As you’re building your system, think about how you’re going to manage disaster recovery, backups, and the ongoing health of the system. The system will be reliable within the Azure data center where the FC can monitor it, but that doesn’t protect you against the worst scenario: that data center gets wiped out. In some scenarios, it might be OK to not manage the slight risk of a whole data center disappearing. On the other hand, many companies spend a lot of money running duplicate data centers that aren’t near one another, just in case. You need to think about this. If you need to reduce the risk of depending on one data center, then you have a few options. Just to be clear: the FC will manage the state of your system in a data center, but it won’t, at this time, manage it across data centers. We think that in the fullness of time, the fabric will be that powerful, but at that time it’s likely to be renamed to Microsoft SkyNet.

If the loss to your business isn’t likely to be great, and you can deal with a few hours downtime, you can simply plan on redeploying to another data center in the event of a catastrophe. You need to keep a copy of the production bits and service configuration handy. You also need a backup of any data in the cloud. With these in hand, you could completely redeploy to another Azure data center in a matter of minutes to hours (depending on the amount of data that needs to be uploaded).

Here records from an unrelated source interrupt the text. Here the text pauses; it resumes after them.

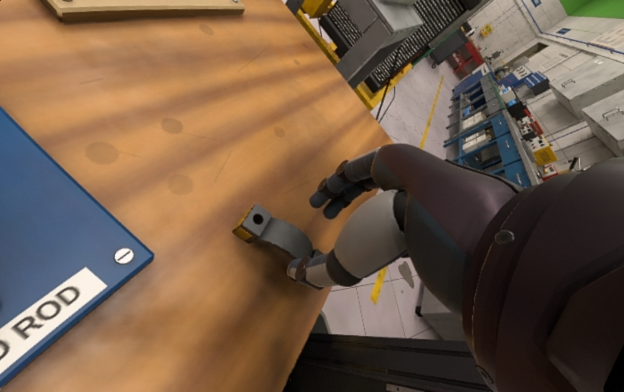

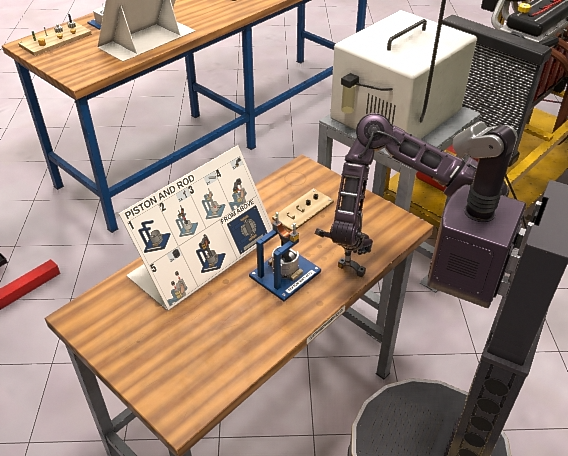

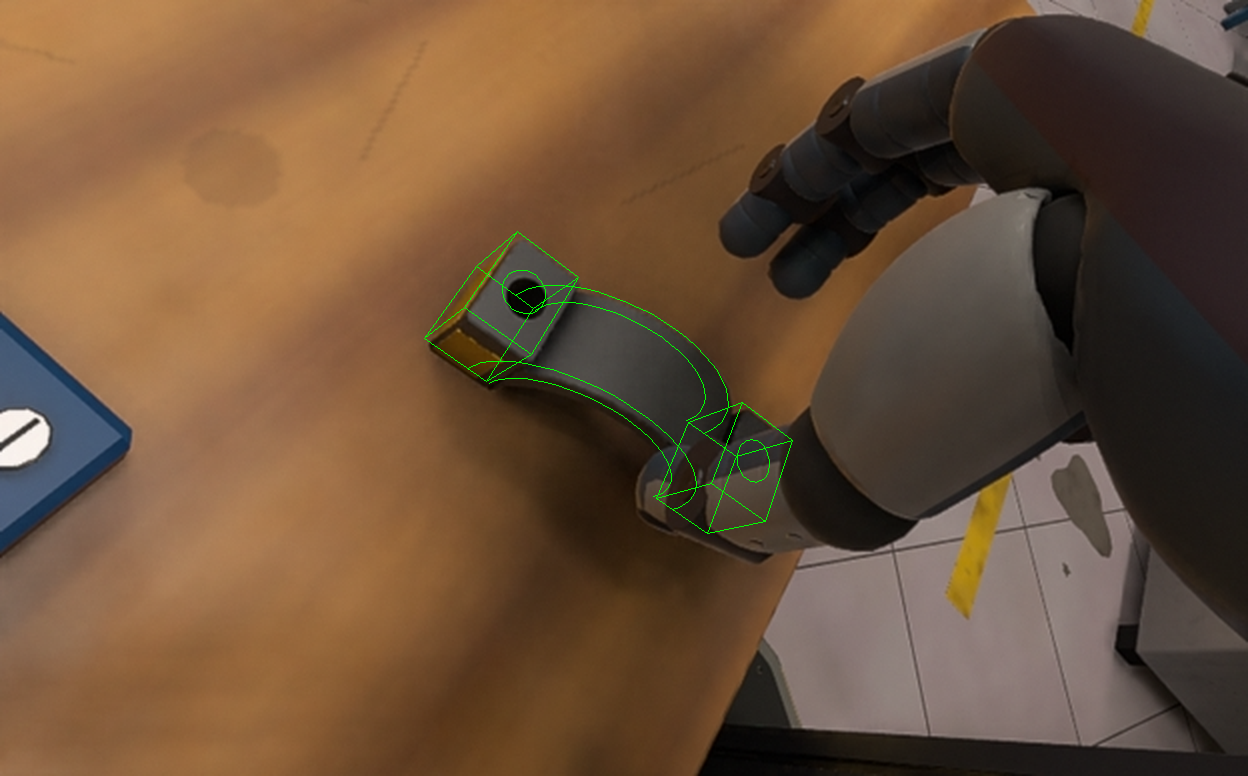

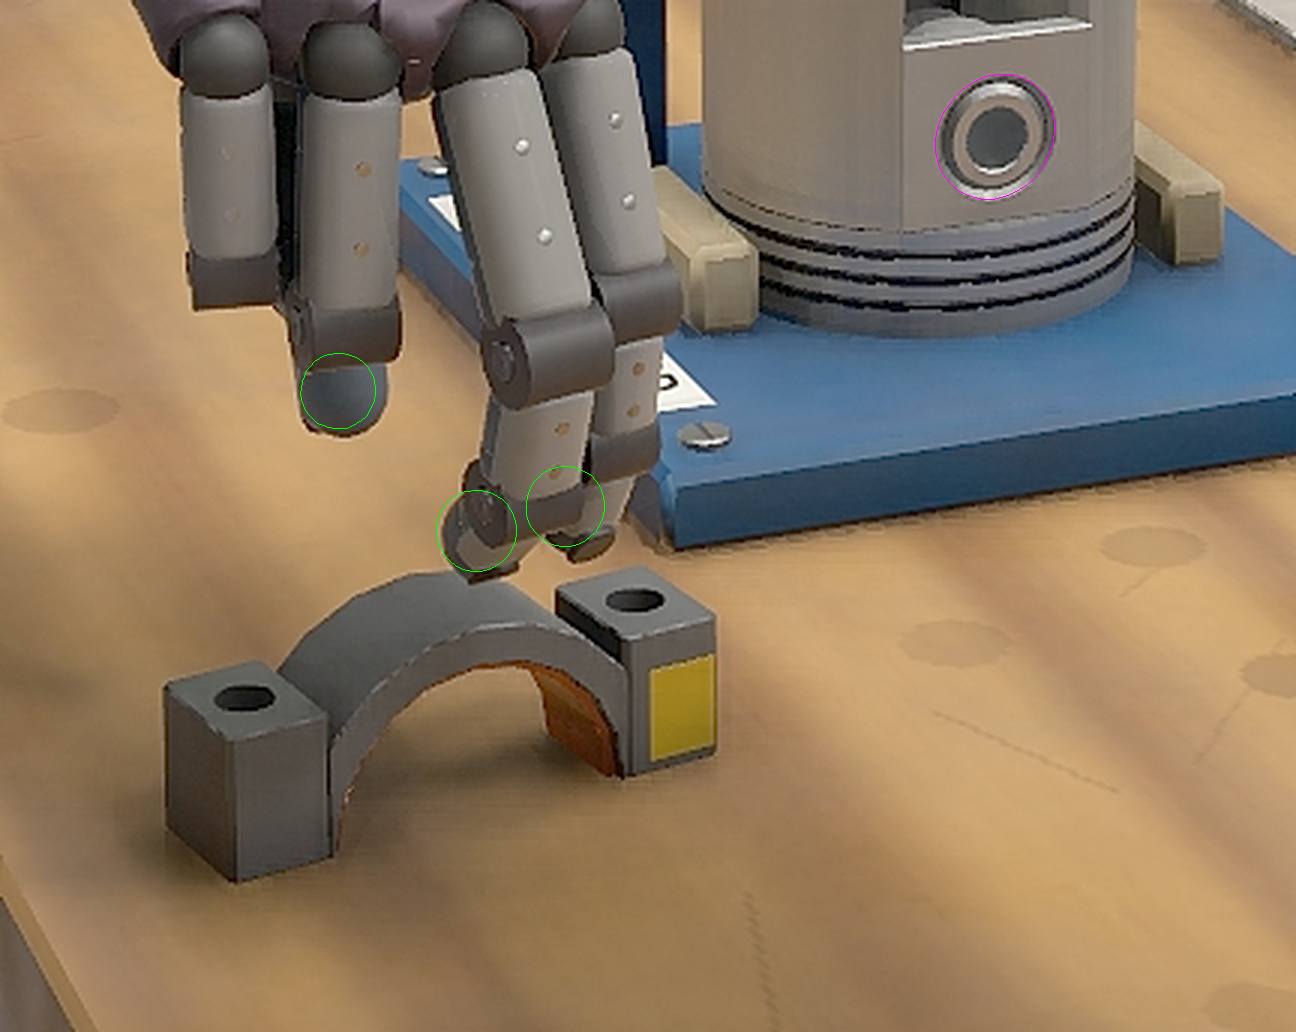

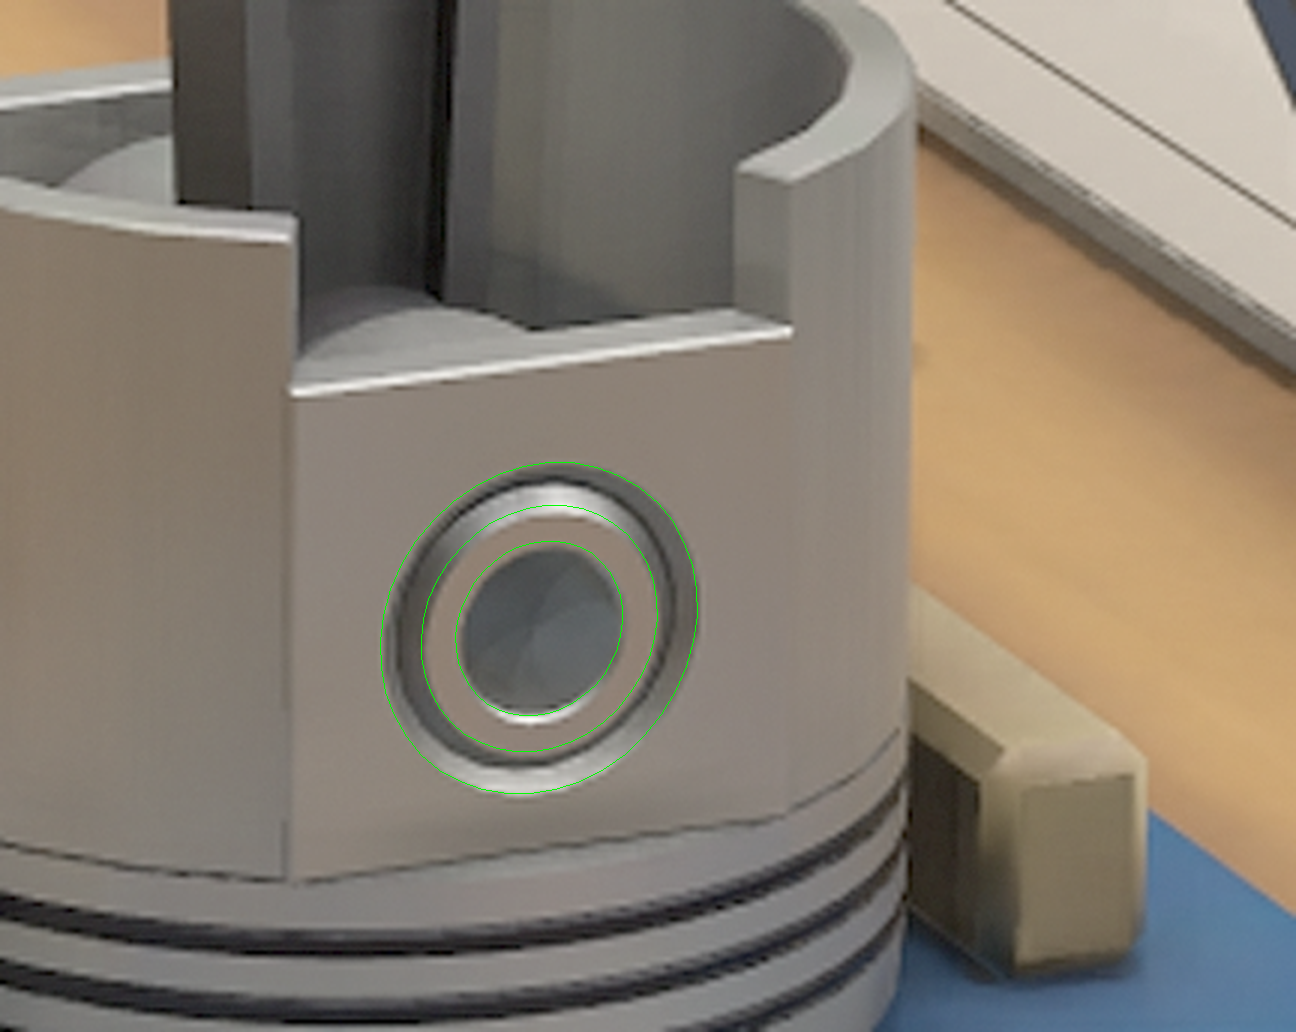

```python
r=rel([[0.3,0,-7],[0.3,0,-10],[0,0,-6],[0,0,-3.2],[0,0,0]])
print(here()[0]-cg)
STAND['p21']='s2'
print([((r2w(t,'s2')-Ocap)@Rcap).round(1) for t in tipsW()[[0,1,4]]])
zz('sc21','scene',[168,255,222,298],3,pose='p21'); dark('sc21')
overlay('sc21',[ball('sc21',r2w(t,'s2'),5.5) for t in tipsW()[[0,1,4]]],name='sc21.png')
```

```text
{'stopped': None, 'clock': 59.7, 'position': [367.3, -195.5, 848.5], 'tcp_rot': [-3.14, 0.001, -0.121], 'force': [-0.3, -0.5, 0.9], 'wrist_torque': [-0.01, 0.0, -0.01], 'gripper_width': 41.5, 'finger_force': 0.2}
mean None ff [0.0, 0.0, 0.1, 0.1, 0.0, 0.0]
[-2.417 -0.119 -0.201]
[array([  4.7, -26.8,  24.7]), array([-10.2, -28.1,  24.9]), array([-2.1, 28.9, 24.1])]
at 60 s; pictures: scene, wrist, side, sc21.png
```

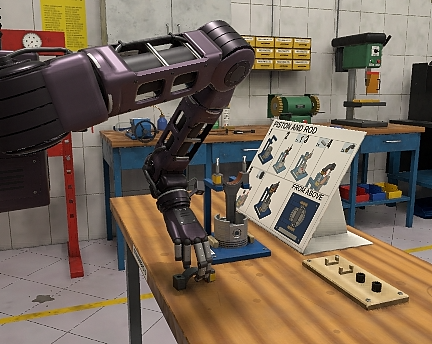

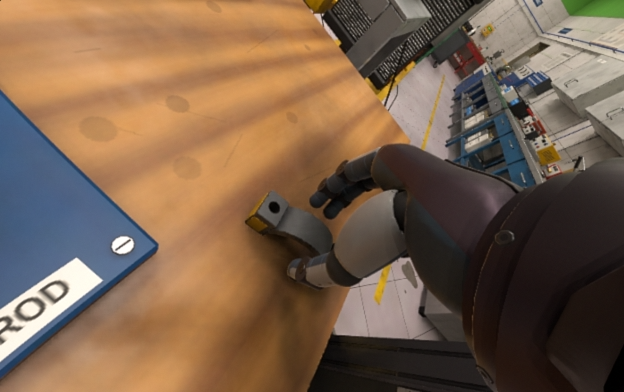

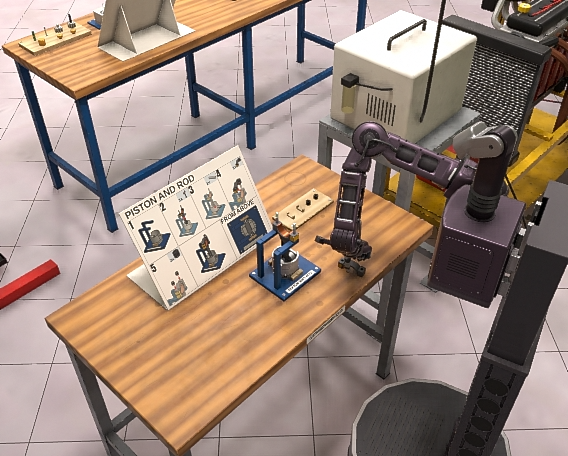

If you need to minimize downtime, you can run two copies of your service in Azure. Set each copy with a different geographic affinity in the portal. Azure is then forced to run each copy in a different data center. Perhaps the first copy is running in the Chicago data center, and the second is running in the Southwest data center. You could then use a DNS server that is geo-aware, and have it route users to each system, based on their location. In this situation, you’d have to replicate your data across the two systems. One way to do so would be to run them in complete separation, if your business processes can handle that. Then, once a night, you could merge the data sets with a background operation.

In all of these situations, you need to be able to understand the health of your system. One way to do that is to use the management APIs to understand the load on your system, and report the status in a recurring manner.